Murdered. A moral murder.
I breathed deeply.
I laid back down and held my son. And I have to admit that I didn't shed a tear.
I always wished for an end to Tiller's rage against babies. I figured it had something to do with almost his entire family being wiped out in a Yellowstone plane crash in 1970.
I was hoping that the end would come more peacefully, though I remember subconsciously thinking that Tiller lived in Wichita, Kansas and so did BTK.

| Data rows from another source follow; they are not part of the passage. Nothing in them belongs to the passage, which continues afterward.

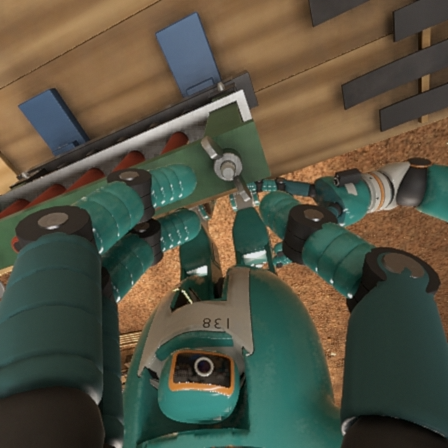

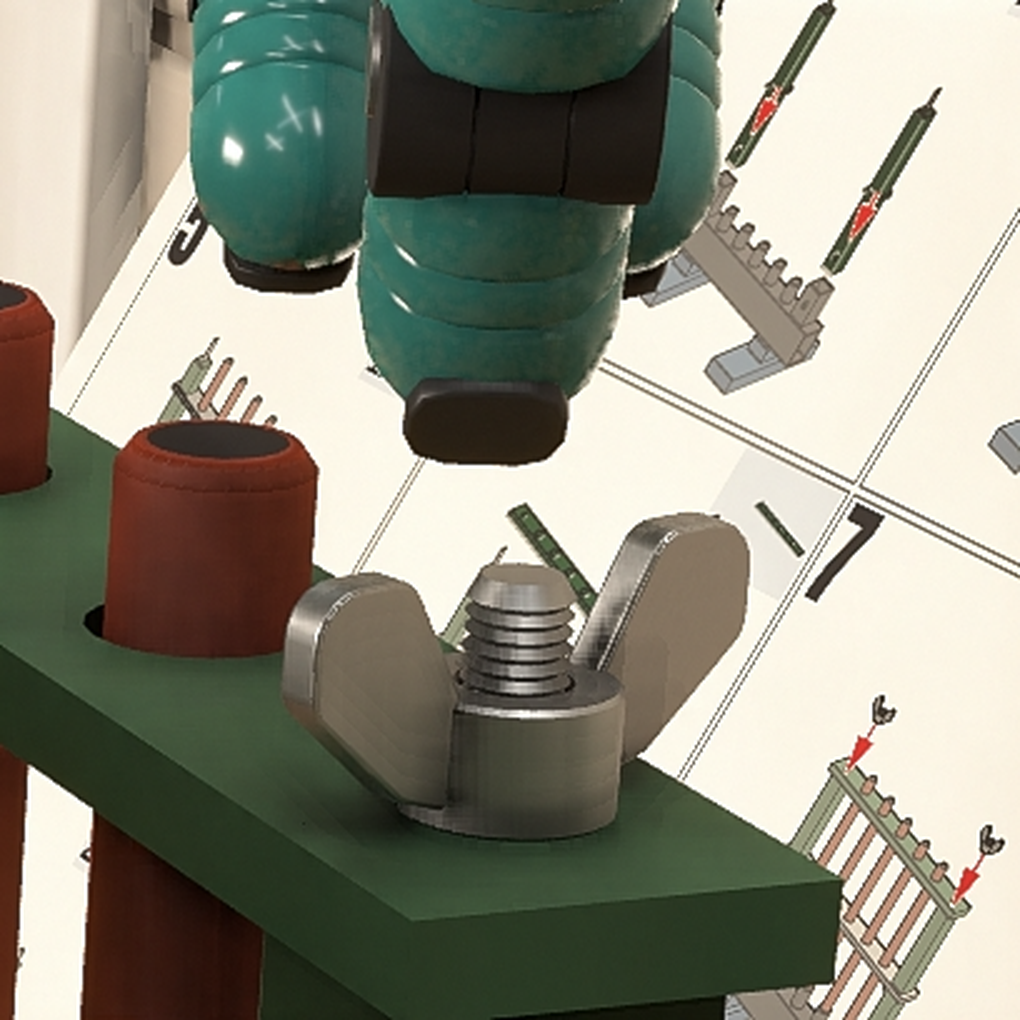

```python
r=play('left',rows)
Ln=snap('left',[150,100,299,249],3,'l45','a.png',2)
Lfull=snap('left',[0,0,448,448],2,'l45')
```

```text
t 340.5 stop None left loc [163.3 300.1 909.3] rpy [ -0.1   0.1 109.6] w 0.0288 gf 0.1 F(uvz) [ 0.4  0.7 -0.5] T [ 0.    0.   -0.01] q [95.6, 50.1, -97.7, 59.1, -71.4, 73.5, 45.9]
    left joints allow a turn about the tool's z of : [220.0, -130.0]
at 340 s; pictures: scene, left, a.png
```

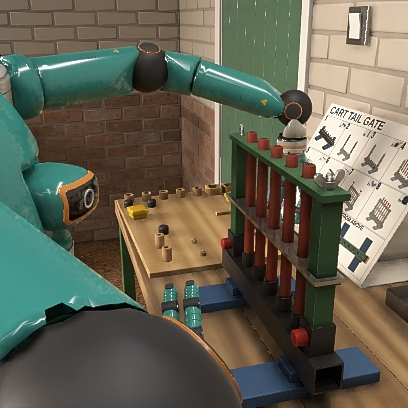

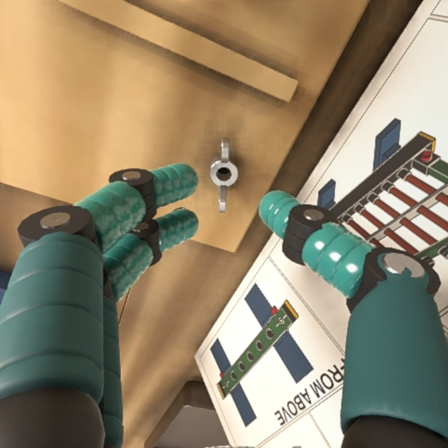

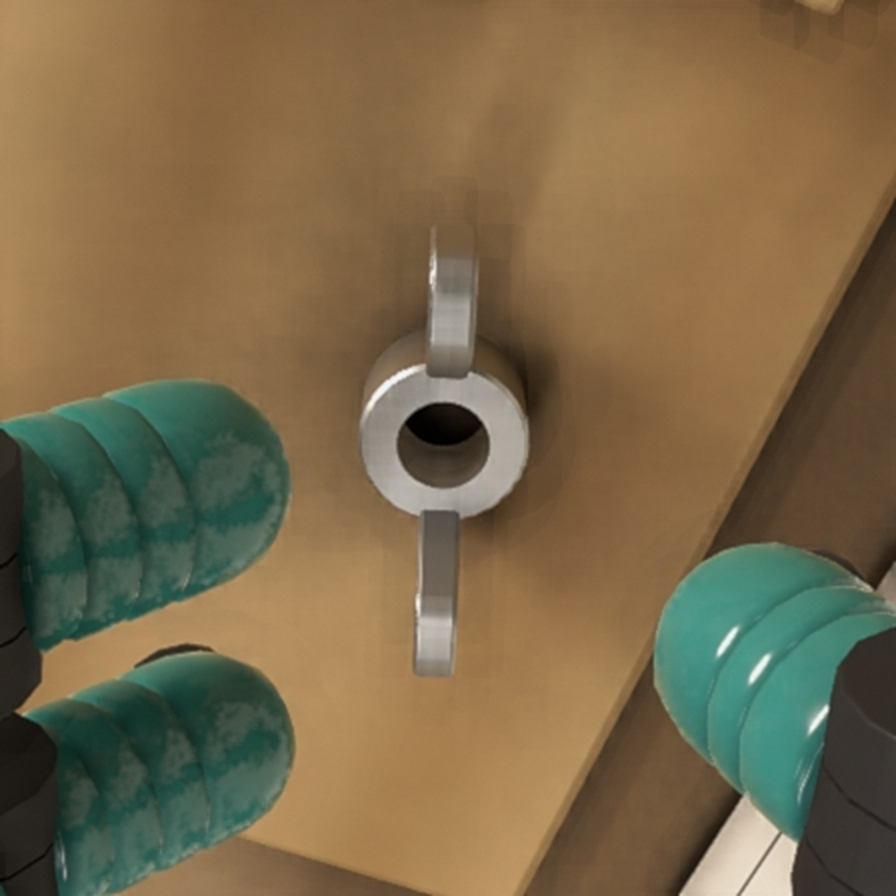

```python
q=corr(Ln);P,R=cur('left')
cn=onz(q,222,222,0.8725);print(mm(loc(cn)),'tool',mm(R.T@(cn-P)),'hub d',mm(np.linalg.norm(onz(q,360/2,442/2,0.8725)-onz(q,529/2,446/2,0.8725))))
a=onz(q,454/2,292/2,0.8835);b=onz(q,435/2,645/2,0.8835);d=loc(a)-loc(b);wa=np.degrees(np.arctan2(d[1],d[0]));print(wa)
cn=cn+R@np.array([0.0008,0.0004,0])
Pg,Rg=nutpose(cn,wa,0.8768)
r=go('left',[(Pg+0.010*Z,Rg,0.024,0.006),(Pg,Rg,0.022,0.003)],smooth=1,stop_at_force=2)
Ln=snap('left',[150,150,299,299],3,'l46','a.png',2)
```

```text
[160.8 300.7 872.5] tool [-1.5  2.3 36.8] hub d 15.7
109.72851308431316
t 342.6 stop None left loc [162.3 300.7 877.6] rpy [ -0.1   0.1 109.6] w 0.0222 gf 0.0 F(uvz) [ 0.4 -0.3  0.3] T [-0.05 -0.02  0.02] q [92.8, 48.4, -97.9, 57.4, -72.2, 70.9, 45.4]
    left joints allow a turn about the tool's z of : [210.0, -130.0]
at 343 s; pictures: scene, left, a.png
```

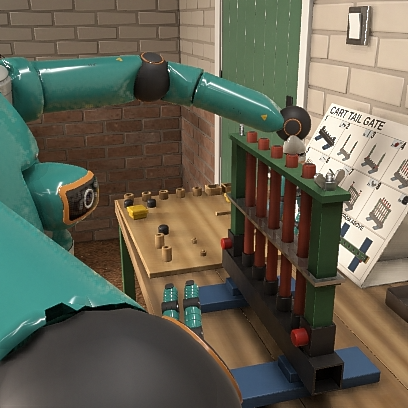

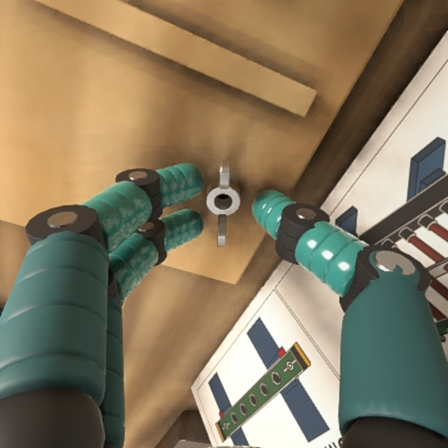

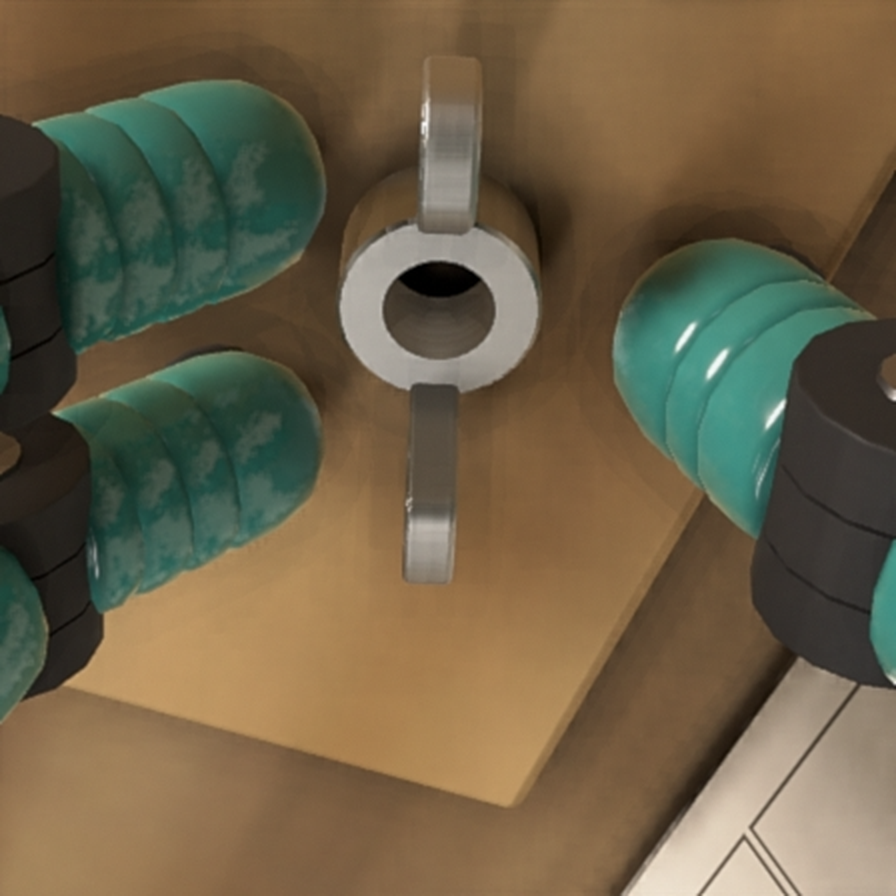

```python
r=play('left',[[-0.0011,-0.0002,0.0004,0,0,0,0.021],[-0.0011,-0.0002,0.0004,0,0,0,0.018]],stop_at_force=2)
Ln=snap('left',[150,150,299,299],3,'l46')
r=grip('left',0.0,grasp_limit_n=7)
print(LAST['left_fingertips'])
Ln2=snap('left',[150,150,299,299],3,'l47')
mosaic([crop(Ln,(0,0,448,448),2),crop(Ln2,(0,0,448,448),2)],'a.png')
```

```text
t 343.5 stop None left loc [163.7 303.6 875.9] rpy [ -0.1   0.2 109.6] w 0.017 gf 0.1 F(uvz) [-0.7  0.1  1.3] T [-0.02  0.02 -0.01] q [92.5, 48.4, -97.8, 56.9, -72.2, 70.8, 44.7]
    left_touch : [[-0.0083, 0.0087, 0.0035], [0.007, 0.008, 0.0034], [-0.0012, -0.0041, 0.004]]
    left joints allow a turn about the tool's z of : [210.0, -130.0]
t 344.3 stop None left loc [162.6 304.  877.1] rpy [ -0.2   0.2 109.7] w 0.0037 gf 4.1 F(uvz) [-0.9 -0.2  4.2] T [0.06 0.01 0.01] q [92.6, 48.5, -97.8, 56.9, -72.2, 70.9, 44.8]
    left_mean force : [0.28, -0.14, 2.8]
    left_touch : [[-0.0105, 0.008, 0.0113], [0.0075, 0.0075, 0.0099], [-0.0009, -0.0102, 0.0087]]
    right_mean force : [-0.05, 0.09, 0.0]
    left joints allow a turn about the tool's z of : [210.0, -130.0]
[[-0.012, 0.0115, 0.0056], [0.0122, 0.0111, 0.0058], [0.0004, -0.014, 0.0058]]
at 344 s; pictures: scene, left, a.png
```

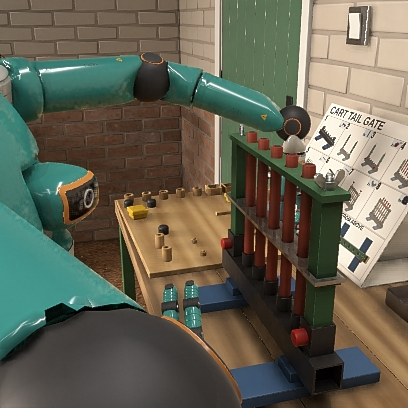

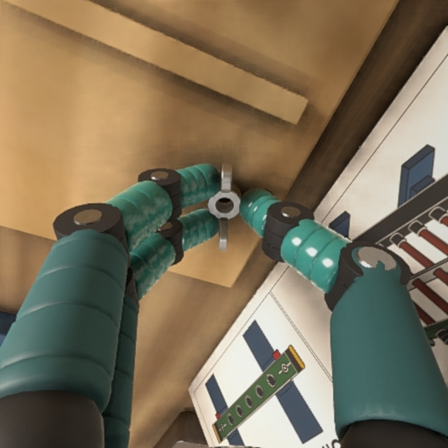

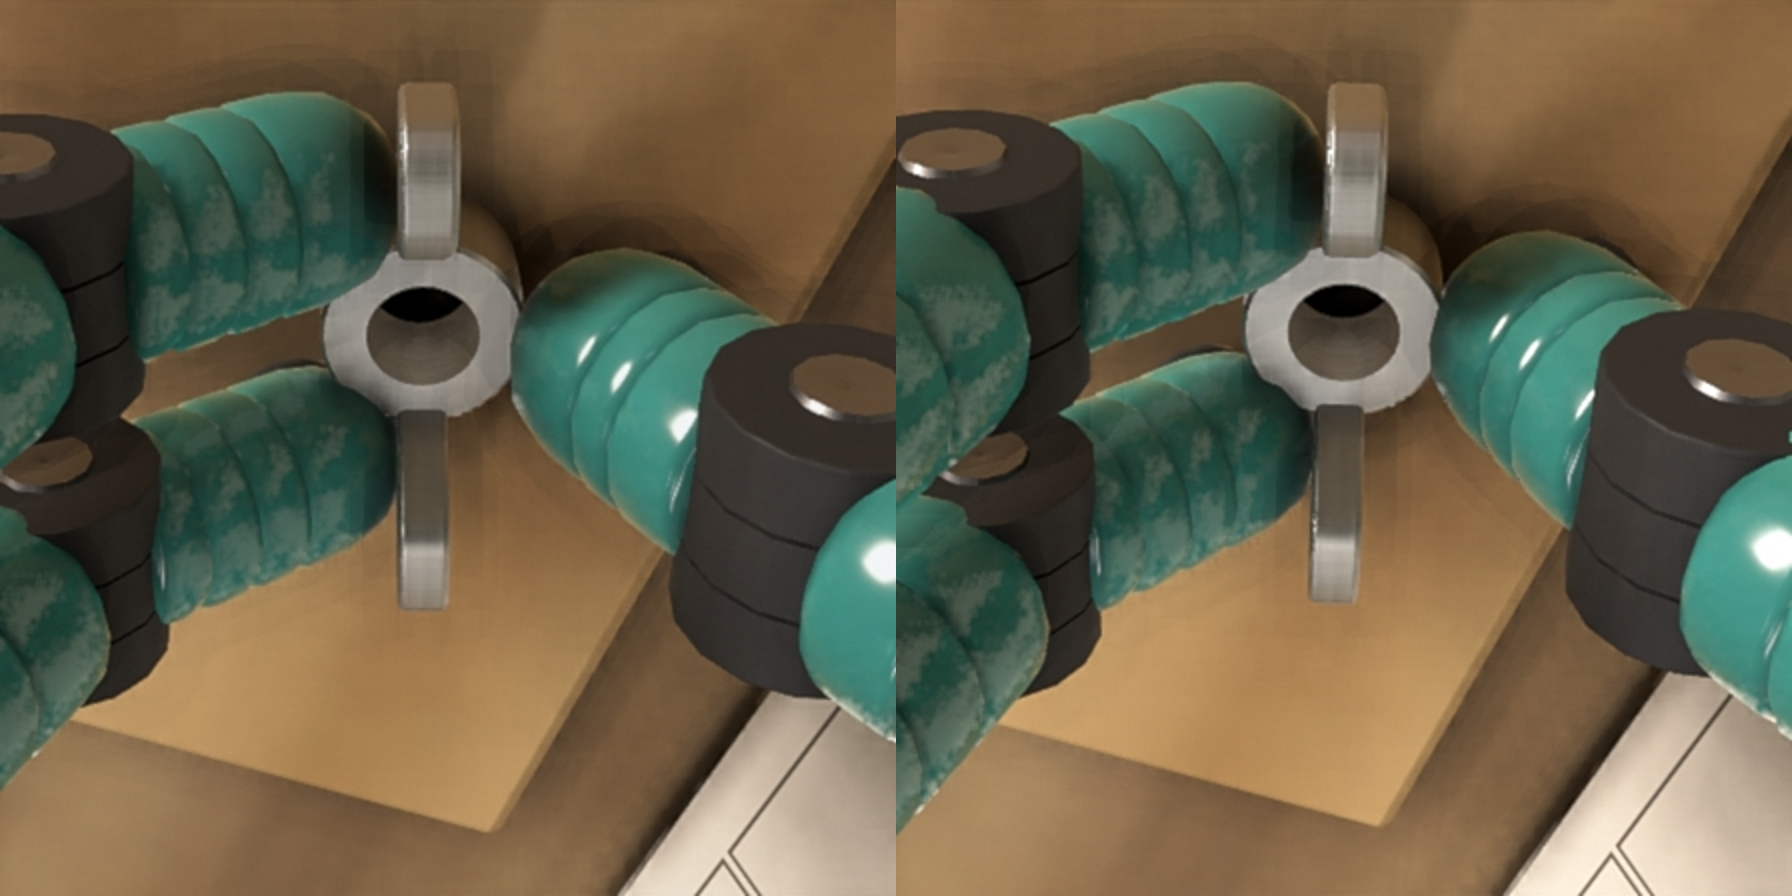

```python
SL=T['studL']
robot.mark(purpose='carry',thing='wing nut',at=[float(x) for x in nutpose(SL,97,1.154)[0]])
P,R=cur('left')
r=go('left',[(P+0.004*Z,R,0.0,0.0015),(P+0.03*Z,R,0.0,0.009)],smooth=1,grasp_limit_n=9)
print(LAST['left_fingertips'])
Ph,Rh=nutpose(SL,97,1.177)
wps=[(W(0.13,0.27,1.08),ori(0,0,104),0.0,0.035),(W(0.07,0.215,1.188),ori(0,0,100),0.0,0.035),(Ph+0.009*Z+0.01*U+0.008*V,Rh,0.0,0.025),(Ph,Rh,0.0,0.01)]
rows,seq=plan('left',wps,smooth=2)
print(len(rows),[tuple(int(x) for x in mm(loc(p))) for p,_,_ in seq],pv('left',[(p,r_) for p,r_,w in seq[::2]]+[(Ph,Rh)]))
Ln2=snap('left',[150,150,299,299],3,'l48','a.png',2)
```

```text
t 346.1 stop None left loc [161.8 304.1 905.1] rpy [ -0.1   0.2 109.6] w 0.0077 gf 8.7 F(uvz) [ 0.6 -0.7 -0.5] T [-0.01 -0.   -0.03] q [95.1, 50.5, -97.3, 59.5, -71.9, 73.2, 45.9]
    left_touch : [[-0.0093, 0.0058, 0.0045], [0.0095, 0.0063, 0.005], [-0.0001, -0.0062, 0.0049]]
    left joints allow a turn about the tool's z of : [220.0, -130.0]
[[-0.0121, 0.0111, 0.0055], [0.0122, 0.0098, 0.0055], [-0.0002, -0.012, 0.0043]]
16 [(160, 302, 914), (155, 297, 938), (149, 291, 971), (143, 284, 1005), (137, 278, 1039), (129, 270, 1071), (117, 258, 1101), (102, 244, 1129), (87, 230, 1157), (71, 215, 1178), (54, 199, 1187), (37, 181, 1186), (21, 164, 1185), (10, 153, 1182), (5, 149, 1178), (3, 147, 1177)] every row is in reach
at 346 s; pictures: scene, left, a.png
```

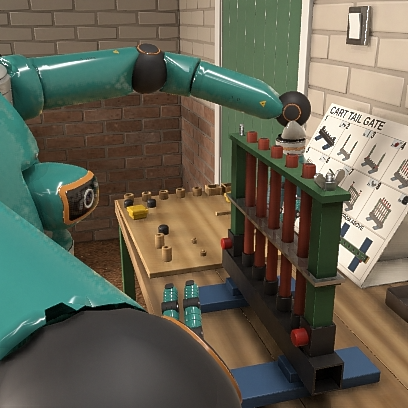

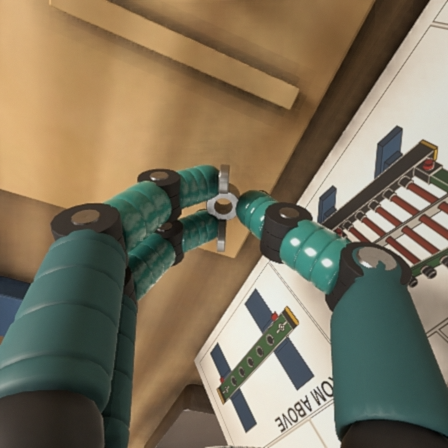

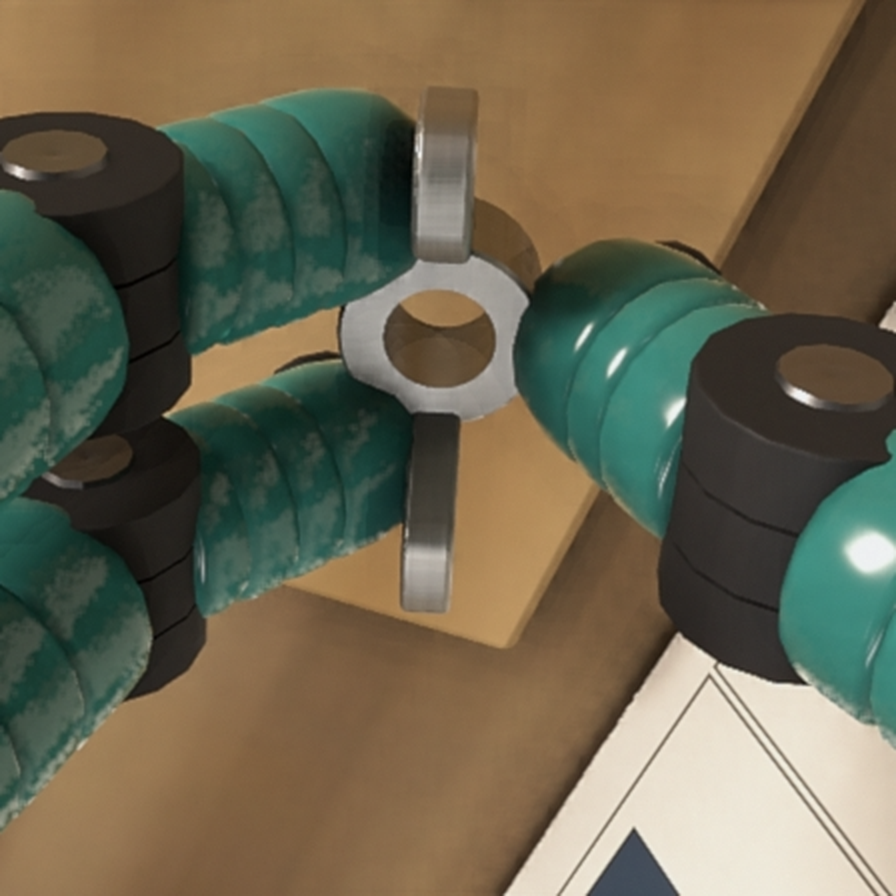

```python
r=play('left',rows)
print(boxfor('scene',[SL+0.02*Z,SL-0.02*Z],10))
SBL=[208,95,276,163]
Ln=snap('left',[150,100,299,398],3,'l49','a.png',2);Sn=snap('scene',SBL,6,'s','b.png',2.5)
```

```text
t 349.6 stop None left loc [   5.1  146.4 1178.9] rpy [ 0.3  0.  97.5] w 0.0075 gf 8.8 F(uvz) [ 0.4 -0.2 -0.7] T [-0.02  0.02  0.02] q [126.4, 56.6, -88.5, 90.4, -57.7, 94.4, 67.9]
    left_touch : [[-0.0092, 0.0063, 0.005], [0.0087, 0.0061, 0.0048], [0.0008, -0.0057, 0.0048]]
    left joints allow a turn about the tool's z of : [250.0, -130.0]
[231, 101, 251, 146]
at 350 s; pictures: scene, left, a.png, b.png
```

I also remember driving to Cross Lake, Minnesota and my Grandparent's lakehouse over the years. We often stopped in Wichita, Kansas to eat and visit our Uncle. One summer we were driving down East Kellogg looking for Country Kitchen. I can recall a strange, cold feeling that stuck with me as we passed Tiller's Women's Health Care Services Building, my perfect 20-20 eyesight scanning the addresses for mommy and daddy.
Over the years, I held out hope that maybe Tiller's faith would intervene. Or that one of the babies he murdered would visit him in nightmares, and shake him to his very core.
So it was only natural that as the news blared in the distance, my thoughts turned to Baby Sarah.
I wanted to be the biggest, baddest pro-choice liberal in 1993. I adored Miss Hillary, and wanted to go to Wellesley like she had. I wished I could have protested Vietnam. Seen Woodstock in a VW bus. Been a flower child. And I daydreamed about studying law like Hillary. And being pro-choice.
I was a freshman in high school and a fan of The Real World: San Francisco at the time. Pedro and Puck were fighting every week, and for the first time, I saw AIDS up close. But, it would be Rachel Campos who I would seek to emulate.
Rachel Campos became my biggest hero. I tried to fight it with every fiber of my being, but I couldn't help but adore the pro-life Republican.
At the very same time, something unexpected happened that would change my political leanings forever. "Baby Sarah" survived an attempted abortion by Dr. Tiller in Kansas.
During the attempted abortion, Baby Sarah turned away from the needle. So instead of injecting the lethal drug into Baby Sarah's heart, Tiller injected it into the side of her head. This left her alive but blind. The trauma caused her mother to deliver early. Baby Sarah was born in the parking lot at Wesley Medical Center where hospital staff left her to die. A day later she was still alive. A hospital employee took pity on her, and she was adopted a few hours later by the Brown family. Baby Sarah died a few years later due to complications caused by the attempted abortion.
I kept trying to fight my Rachel Campos complex over the years. Each time it stared me in the face that I was a Republican masquerading as a rebellious left wing liberal, I tried to bravely run with the liberal agenda. I discredited the idea of voting on the single issue of abortion by telling myself that Al Gore would save our planet. That John Kerry understood the Vietnam veterans more than Bush ever could. That Hillary's health care plan wasn't so bad.
But, I kept coming back to Baby Sarah.
Those big puppy dog brown eyes begging Dr. Tiller to just slow down. Breathe in life. Just soak it in.
And then I forced myself to do the impossible. Be uncool.
Vote solely on abortion. Solely on abortion. With every election that became my goal. My duty.
As I drove home from seeing Pixar's "Up" with my son, I thought of where I often find myself on Sunday's. The Hope Clinic. And I felt such a sense of peace.
Sometimes, we have a small baby shower for a teen mom who is changing her entire life for that growing baby bump.
Other times, a girl walks in beet red, almost hyperventilating with fear of the unknown. She walks out an hour later with a smile on her face, knowing that she now has support. That she can do this.
If only Dr. Tiller.
If only you had stopped counting the millions in earnings for just one second. If only you had stopped thinking you were so powerful with that perfect record of never killing the mother, as you carried out pre-meditated murder. If only you had considered the fact that you only performed 1 medically necessary emergency abortion out of 2289.
If only you had stopped and looked for those precious smiles in the mom-to-be. The ones that light up the room at Hope Clinic.
Instead tonight, you see the thousands of babies you chose to murder. Safe in His arms. How very sad that you can only look from afar in shame at that most amazing sight.